Specifically, an urgent message from MAS ODC was submitted at 18.03 UTC, then retransmitted multiple times but the last message sent to the aircraft has the wrong time, suggesting either the explanatory text in the final report is wrong or the traffic logs do not contain all the message traffic.
However, Mr Iannello said the facts surrounding the ACARS traffic log “are more suspicious, with the filter parameters used to generate the remaining pages (after page one) of the report changed so that VHF messages, if any occurred, were excluded”.
“The change in filter parameters and the repeated messages are clear evidence that the traffic log in the SIR is actually two reports that were pieced together and presented as a single report,” Mr Iannello said, adding that “in the ACARS traffic log in the SIR, the last line of the text message that was sent by MAS ODC at 18.03.23 appears to have been edited”.

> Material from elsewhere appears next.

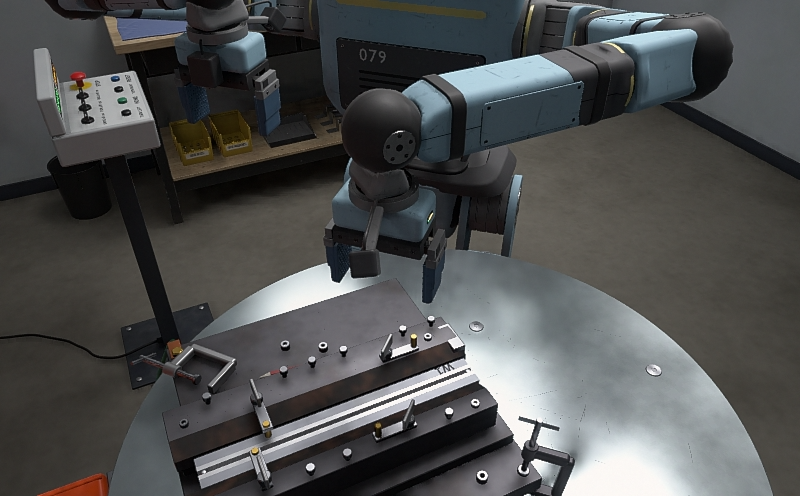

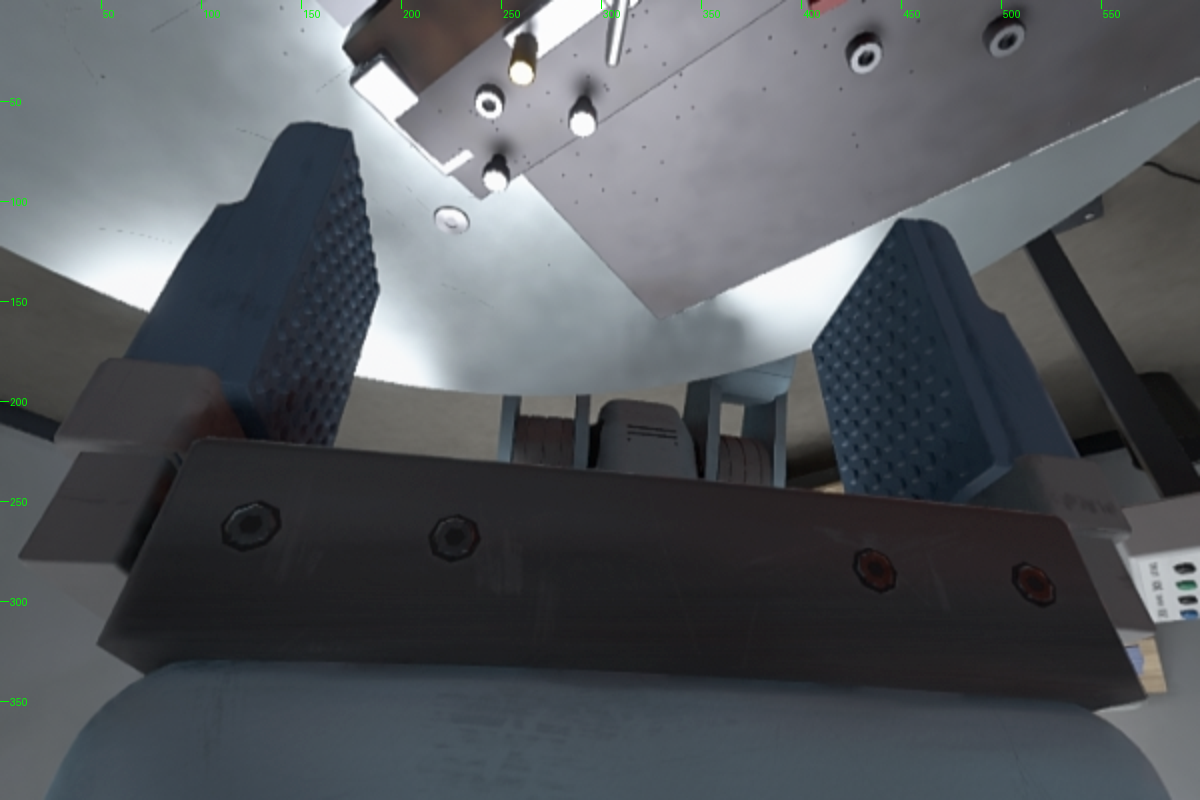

“It is disappointing that more than four years after MH370’s disappearance, we are still asking Malaysia to release withheld data,” he said.
“The military radar data is another example of a dataset that has never been released in full, despite its significance in providing information about how the aircraft was flown after the diversion from the flight plan.
“It is important that Malaysia provide a complete, unmodified log of all ACARS communications on Satcom, VHF and HF paths. This is significant in light of questions surrounding the delayed response of Malaysian authorities after MH370 went missing.”